Like any compilation, there will be a range of quality in the songs. Most of the tracks that I really like on this soundtrack I already owned... by that I mean "It's Catching Up" by Nomeansno. There are a few other good tunes, but for the most part, this is a showcase for paranoid left-wing political rock. I get it. Corporations are evil. Boo hoo. Anyhow, I eventually saw this film at the art theater in Champaign and it was a boring mess. The movie, that is. The theater was lovely.

Shaolin Intruders (9/10)

Finally, a Shaw Bros. martial arts film that hits all the right buttons: interesting characters, plot twists, colorful design and, of course, excellent fights. I went into this not expecting much—a couple of the ones with "shaolin" in the title have been weak. After an unimpressive opening scene, things start to get interesting as the film sets itself up as a sort of murder mystery.

Legendary Weapons of China (8/10)

This is a weird one. It starts off with a display of magical cloaked fighters in which two are made to kill themselves. One fighter (who I swear is a young Jackie Chan) gouges out his eyes, the other gouges out his, um... crotch. You are then shown more magical legions; the first is using voodoo power and the other is trying to block gun shots with a combination of muscle flexing and paper. The set up is crazy and you know it's going to be great, but then it hits the breaks and focuses on an old man who can lift lots of wood.

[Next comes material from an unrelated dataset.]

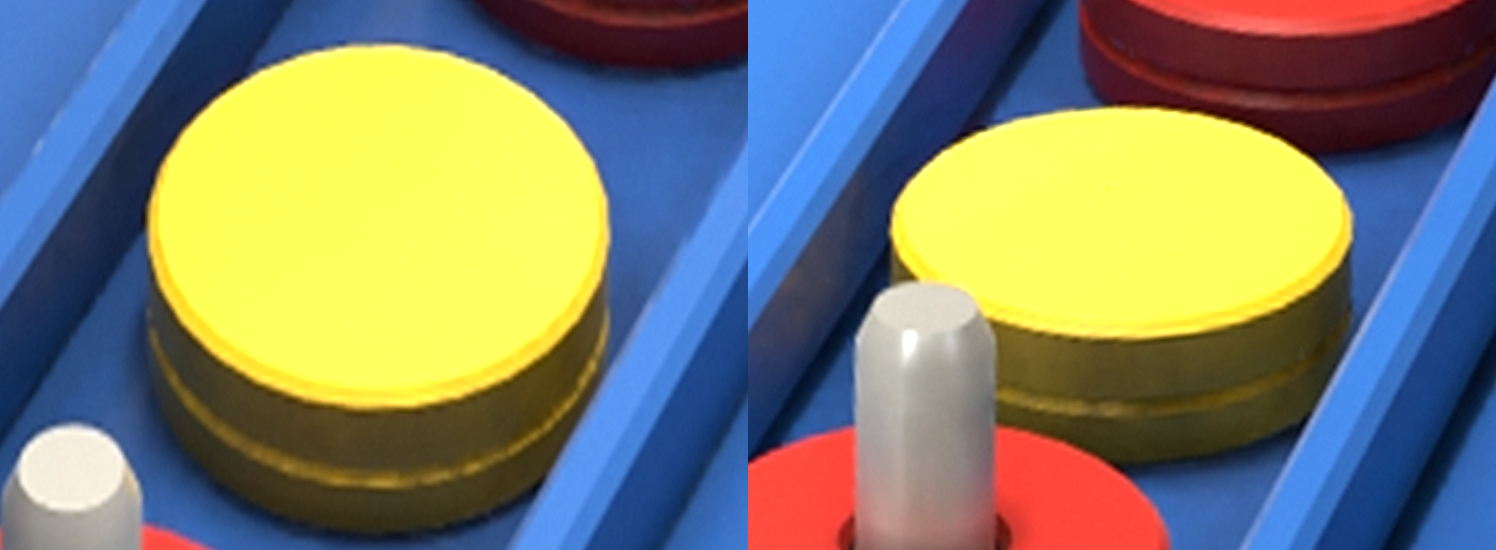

Half Life: Opposing Force on PC (7/10)

Half Life: Opposing Force

Opposing Force is a welcome improvement over Blue Shift. First off, it's feels like a full game rather than just a bunch of new levels. It's nowhere near as developed as a modern shooter, but there's a little bit of a story to follow. Half Life was much lauded for its story, but, in hindsight, there really wasn't much there. Opposing Force doesn't even have that minimal level of depth, but there's enough there to push you towards your goal which, as always, is to get the hell out of Black Mesa.

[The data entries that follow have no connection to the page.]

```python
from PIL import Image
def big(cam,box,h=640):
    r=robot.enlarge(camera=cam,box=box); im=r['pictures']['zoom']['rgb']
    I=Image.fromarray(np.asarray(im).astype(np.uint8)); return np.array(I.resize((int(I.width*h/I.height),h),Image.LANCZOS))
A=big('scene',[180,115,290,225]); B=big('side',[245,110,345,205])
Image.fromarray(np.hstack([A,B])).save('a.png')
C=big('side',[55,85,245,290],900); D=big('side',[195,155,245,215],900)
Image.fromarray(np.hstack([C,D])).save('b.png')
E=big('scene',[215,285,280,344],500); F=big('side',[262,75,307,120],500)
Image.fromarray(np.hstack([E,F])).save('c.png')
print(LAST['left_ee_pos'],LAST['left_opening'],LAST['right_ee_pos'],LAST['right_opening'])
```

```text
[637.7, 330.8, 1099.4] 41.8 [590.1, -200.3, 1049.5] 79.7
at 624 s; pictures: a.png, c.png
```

Half Life: Blue Shift on PC (6/10)

Blue Shift Screen

I am finally getting around to playing the Half-Life 1 expansion games. As expected, this is more of the same. This time around playing as a security officer who is caught up in the Black Mesa incident. Once again, you are trying to get back to the surface. There aren't any new game play mechanics (that I can see), and aside from a couple of references to Freeman, the story here doesn't really tie into the main narrative.